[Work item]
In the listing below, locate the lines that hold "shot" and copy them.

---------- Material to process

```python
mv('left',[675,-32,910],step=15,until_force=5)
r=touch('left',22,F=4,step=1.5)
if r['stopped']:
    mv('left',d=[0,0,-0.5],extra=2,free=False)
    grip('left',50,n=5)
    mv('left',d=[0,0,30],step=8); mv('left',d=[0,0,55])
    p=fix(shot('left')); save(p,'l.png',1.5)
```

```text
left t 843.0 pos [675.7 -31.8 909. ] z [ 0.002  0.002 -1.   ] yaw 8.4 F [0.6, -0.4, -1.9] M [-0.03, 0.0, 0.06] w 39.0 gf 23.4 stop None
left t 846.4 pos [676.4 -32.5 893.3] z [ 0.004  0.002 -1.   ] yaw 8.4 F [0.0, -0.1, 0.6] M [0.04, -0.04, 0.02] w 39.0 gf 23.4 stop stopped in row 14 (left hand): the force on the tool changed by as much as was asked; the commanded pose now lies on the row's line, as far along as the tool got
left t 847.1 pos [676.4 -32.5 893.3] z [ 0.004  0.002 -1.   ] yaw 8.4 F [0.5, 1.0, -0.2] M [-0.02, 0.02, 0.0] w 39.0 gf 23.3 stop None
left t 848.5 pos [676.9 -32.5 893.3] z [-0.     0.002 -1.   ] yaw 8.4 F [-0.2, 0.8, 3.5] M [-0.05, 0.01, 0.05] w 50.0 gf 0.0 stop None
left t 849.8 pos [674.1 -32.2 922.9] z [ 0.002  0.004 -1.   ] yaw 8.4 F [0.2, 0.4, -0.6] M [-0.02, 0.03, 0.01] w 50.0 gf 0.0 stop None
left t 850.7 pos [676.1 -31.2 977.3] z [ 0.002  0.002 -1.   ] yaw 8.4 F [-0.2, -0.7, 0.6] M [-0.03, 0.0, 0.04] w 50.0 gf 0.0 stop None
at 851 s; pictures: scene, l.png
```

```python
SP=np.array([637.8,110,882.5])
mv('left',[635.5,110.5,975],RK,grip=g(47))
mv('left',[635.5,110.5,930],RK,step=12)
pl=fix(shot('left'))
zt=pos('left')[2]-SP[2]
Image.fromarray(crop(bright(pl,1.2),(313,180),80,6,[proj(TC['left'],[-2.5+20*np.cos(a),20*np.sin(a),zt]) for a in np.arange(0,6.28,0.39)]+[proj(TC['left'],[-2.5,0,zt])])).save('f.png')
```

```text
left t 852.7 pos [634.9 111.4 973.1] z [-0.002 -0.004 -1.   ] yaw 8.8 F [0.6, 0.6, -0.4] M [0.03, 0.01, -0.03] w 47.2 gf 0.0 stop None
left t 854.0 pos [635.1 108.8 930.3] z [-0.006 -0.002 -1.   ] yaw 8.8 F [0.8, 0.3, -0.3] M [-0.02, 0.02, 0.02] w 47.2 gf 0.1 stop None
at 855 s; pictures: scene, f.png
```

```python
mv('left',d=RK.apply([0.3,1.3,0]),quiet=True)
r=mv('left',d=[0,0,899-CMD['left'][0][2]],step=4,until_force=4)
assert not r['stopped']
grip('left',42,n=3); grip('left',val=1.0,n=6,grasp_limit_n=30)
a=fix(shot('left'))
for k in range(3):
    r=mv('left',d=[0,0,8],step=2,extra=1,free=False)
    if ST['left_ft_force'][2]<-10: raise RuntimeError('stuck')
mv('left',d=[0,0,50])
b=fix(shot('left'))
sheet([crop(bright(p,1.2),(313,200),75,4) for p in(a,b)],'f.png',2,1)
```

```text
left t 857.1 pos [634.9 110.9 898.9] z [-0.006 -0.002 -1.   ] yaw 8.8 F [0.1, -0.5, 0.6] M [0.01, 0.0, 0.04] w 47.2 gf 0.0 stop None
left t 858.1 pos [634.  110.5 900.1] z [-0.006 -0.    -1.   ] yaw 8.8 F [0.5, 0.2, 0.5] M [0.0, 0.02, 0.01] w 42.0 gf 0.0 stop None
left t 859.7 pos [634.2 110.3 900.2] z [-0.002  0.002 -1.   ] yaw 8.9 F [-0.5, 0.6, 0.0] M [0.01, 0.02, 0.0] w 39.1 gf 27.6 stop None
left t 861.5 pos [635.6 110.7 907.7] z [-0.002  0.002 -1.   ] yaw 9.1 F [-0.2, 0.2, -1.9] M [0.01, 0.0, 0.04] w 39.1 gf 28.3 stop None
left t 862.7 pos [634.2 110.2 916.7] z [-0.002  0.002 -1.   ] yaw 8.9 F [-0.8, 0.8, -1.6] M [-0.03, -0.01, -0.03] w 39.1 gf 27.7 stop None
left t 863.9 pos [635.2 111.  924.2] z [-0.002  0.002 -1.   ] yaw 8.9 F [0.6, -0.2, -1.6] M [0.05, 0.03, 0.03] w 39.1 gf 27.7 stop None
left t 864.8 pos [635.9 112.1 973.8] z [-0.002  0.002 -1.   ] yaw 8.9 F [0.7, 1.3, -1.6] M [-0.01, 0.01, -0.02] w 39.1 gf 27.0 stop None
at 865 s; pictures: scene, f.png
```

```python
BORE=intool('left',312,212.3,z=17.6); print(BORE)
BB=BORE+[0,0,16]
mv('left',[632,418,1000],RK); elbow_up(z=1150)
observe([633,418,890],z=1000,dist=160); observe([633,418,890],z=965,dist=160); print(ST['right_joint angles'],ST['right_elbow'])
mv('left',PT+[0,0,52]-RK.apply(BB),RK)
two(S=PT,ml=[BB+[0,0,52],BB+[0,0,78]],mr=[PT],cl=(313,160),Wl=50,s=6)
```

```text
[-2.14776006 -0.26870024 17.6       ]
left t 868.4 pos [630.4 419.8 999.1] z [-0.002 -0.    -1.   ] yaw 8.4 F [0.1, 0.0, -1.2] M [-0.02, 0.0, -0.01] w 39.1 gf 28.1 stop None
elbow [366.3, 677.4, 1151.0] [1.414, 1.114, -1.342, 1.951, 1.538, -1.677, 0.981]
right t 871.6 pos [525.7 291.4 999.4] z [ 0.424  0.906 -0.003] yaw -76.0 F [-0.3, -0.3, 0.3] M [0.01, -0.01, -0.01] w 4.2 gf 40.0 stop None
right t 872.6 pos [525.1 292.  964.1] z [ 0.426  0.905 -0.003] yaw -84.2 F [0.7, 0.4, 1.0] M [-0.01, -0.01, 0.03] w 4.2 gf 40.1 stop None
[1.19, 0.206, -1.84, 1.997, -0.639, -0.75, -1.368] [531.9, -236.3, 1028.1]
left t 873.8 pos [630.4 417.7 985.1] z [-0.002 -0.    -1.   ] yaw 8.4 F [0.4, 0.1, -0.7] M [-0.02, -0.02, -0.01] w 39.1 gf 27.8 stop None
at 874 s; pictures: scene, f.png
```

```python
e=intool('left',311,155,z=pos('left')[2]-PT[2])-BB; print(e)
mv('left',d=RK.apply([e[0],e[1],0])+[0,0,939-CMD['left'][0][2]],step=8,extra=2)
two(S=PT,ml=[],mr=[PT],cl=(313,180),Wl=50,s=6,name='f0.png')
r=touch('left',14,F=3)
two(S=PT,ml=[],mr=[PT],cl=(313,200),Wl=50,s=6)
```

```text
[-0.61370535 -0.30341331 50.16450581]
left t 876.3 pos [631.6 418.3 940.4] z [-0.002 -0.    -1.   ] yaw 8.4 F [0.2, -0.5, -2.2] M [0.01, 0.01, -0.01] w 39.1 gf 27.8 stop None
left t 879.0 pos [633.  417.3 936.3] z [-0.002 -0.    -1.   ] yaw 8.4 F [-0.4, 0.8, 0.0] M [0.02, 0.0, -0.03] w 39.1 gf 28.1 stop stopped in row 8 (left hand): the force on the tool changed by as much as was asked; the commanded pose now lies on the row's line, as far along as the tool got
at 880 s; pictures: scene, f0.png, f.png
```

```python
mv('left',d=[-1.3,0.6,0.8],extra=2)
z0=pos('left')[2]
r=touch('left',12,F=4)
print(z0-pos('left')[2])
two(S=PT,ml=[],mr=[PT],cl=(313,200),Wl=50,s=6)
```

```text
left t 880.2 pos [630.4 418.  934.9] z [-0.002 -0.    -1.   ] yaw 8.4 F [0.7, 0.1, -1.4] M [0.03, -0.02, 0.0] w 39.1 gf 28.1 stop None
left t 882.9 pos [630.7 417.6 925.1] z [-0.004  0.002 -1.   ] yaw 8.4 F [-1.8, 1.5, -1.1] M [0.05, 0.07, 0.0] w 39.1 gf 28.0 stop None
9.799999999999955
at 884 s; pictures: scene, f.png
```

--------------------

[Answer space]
    p=fix(shot('left')); save(p,'l.png',1.5)
pl=fix(shot('left'))
a=fix(shot('left'))
b=fix(shot('left'))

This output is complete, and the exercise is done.